Janvier 2022,
Que la lecture de ce livre a été longue et ardue ! Lilas rouge, un roman de sept cents pages très denses, raconte l’histoire d’une famille du terroir en Autriche, depuis la Seconde Guerre mondiale jusqu’à la fin du siècle. Trois générations de paysans autrichiens qui ne parlent pas ! Taiseux comme peuvent l’être certains paysans obsédés par leurs récoltes. Taiseux comme peuvent l’être certains Autrichiens, lorsqu’il est question de la participation de leur pays aux crimes du Reich nazi.
Les Goldberger sont des exploitants agricoles prospères. Leurs terres sont situées en Basse-Autriche, à proximité du village de Rosental. Dans la famille, ils sont plusieurs à s’appeler Ferdinand, un prénom fameux dans l’histoire de l’Empire austro-hongrois.

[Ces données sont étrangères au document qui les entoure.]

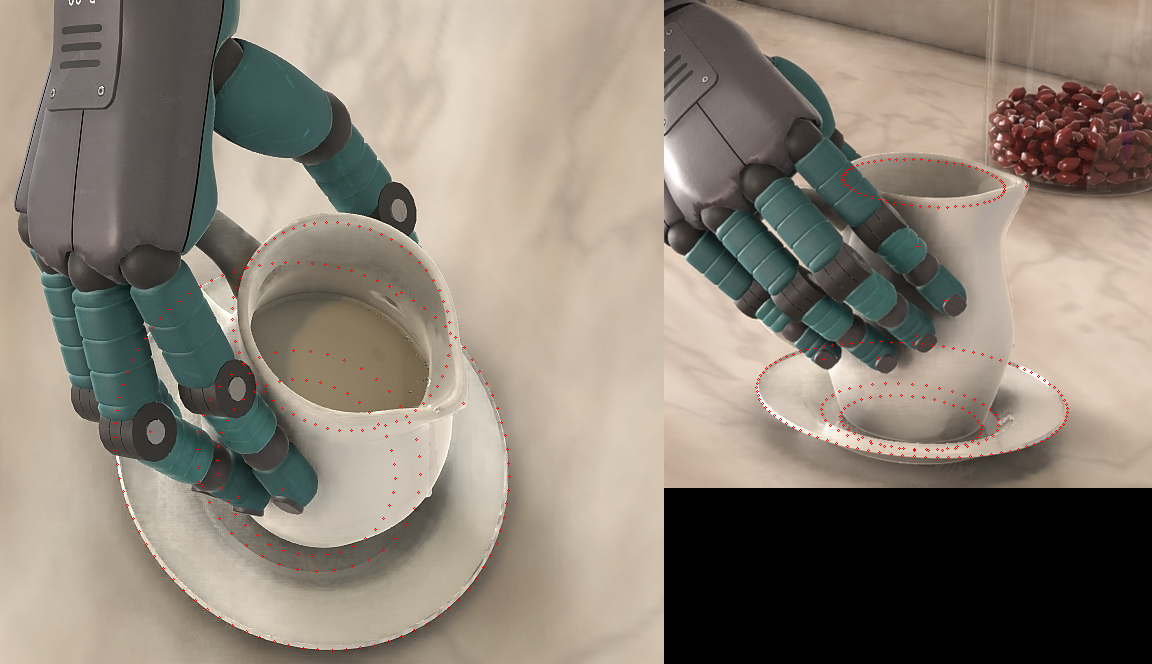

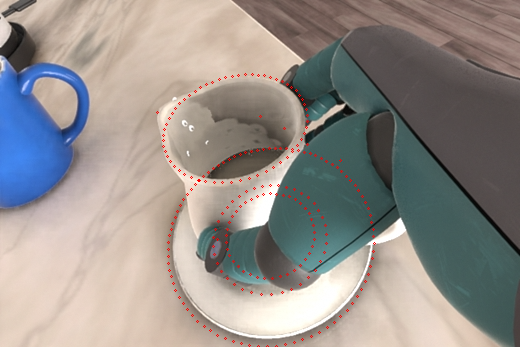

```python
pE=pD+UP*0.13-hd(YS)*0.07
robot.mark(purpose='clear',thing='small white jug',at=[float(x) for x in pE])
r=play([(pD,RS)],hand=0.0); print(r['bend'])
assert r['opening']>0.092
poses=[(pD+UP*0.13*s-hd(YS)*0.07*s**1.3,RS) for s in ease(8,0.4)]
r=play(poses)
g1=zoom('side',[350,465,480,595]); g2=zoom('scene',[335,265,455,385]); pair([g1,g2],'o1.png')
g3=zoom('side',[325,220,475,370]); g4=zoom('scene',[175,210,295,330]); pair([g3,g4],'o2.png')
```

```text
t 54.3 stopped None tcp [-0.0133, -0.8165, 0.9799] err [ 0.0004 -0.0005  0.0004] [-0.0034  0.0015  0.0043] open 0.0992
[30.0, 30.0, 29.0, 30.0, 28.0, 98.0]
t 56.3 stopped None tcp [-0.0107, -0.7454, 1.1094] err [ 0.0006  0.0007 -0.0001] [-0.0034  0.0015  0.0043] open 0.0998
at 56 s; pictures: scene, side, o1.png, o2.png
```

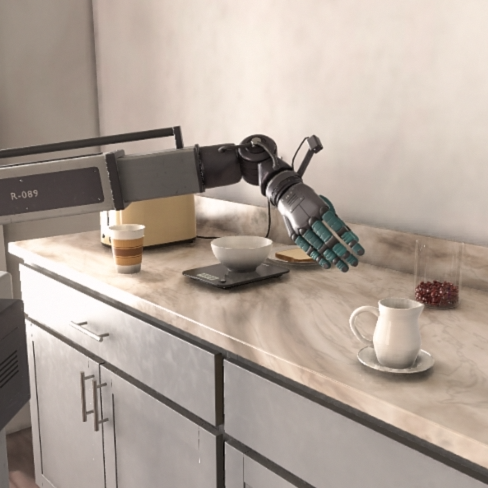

Le fondateur de la lignée, appelons-le Ferdinand 1er, apparaît à Rosental pendant la guerre, à son corps défendant, mais avait-il le choix ? Dans son ancien village, en Haute-Autriche, il était le chef local du parti nazi. Il ressort qu’il a abusé de ses pouvoirs et que sa sécurité s’en est trouvé menacée. Avec l’accord du parti, il a accepté d’être exfiltré, de quitter sa riche exploitation forestière et d’entreprendre, à plus de soixante ans, une nouvelle vie à l’autre bout du pays, dans une ferme en ruine sur des terres agricoles en friche. Veuf, il est accompagné par sa fille Martha, à peine sortie de l’adolescence, tandis que son fils, qui porte le même nom de Ferdinand, est au front. A Rosental, le nouvel arrivant conserve son uniforme et ses prérogatives de serviteur officiel du régime. Fort de son expérience précédente, il garde une certaine réserve, mais lors de l’exécution publique d’un prisonnier, il perd les pédales et fait preuve de barbarie. Il lui en coûtera de violentes représailles, sitôt la fin de la guerre. Pour sa part, il s’en remettra facilement, mais pas Martha.

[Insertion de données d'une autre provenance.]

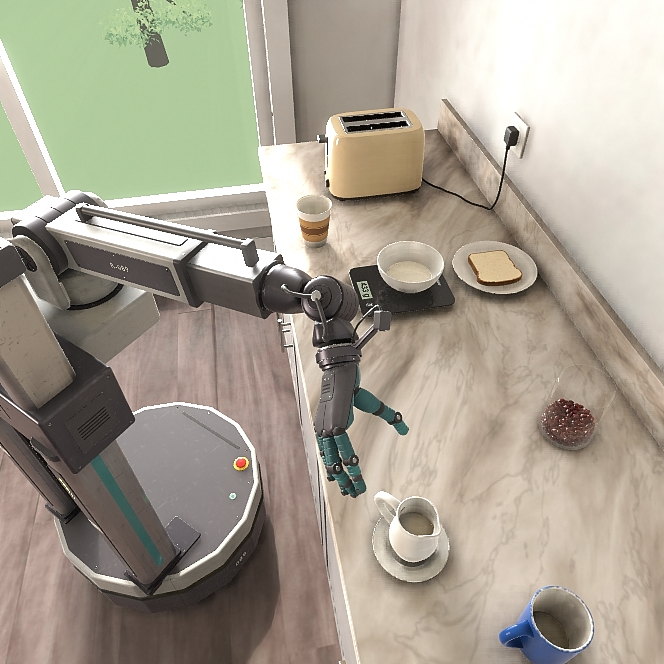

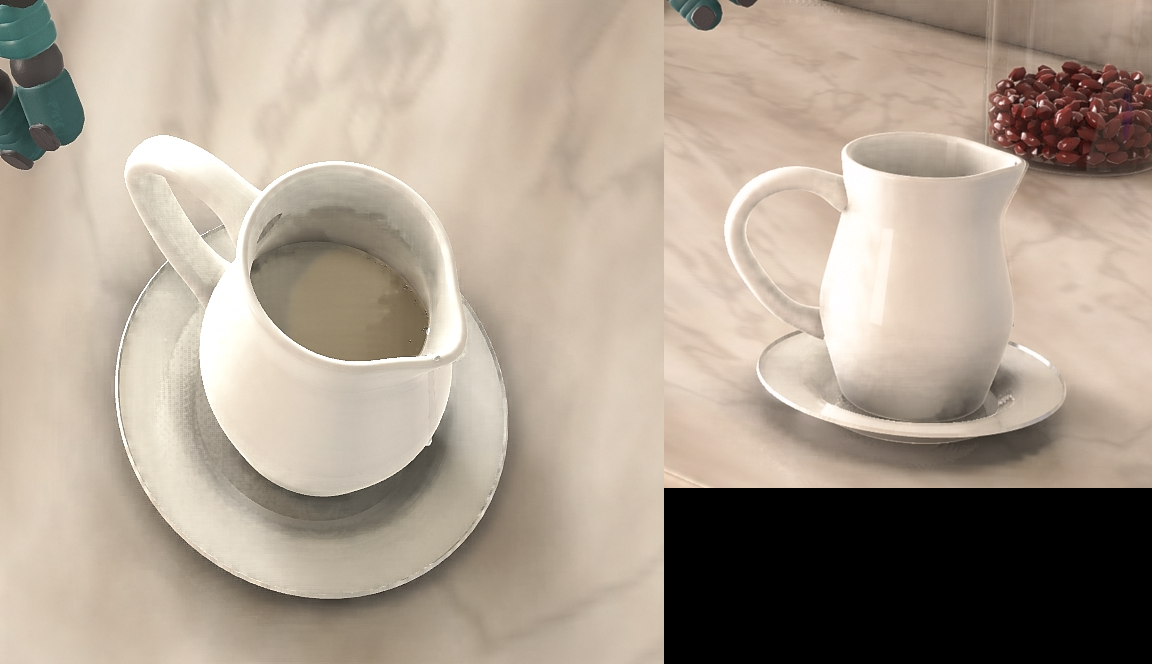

Ferdinand 1er travaille d’arrache-pied, remet d’aplomb la ferme et les terres qui sont désormais les siennes. Son sens des affaires lui assure la prospérité. De retour de captivité, Ferdinand II rejoint son père, prend les rênes de l’exploitation agricole et en poursuit le développement. Quand son fils cadet, Thomas, lui succède à son tour, le travail se mécanise et se modernise. Financièrement, les Goldberger père & fils s’en sortent bien, bon an mal an. Leurs épouses, effacées en apparence comme il se doit, apportent l’équilibre qui manque à ces hommes restés frustes et qui se ressemblent. Des paysans durs à la tâche, les pieds dans la terre, le nez sur leurs comptes, obsédés par la transmission. Des caractères entiers, colériques, tourmentés, peu attachants… Une tendance à boire plus que de raison…
Ferdinand 1er garde le silence sur ses exactions. Dans la famille, chacun ressent la réputation sulfureuse qui entache leur nom, mais nul ne cherchera à en savoir plus. Plutôt que d’affronter la vérité, ils se laissent impressionner par un texte biblique, qui mentionne « un Dieu jaloux, qui punit les fautes des pères sur leurs enfants jusqu’à la troisième et à la quatrième génération ».
Un châtiment ! Voilà ce qui expliquerait les difficultés auxquelles la famille doit faire face : le mutisme de Martha, les dérives de Paul et son sacrifice, l’absence de progéniture au foyer de Thomas et Sabine… Combien de générations ? Les Goldberger gambergent sur les chiffres : trois, quatre, ou trois plus quatre ?… L’apparition inattendue d’un Ferdinand III mettra-t-elle fin à la malédiction ?
Reinhard Kaiser-Mühlecke est un Autrichien lettré d’à peine quarante ans, né dans une famille de paysans. Il travaille dans l’exploitation agricole de ses parents, tout en se consacrant en même temps à l’écriture. Lilas rouge est son quatrième roman. Connaissant son sujet, il s’y étend longuement, très longuement, sur la vie quotidienne des paysans. En dépit de son talent littéraire, je n’ai pas éprouvé de passion pour les descriptions très détaillées du travail aux champs ni pour celles de l’entretien du matériel agricole ou de l’aménagement des étables.
La lecture de Lilas rouge m’a demandé beaucoup d’efforts, tant pour déchiffrer la vérité des faits, que pour m’y retrouver dans les monologues intérieurs des personnages. Lorsqu’on est confronté au silence, il est difficile de savoir ce qu’il s’est réellement passé, il est difficile de savoir ce que les gens ont en tête. C’est cette opacité que l’auteur s’est attaché à reconstituer. Avec brio.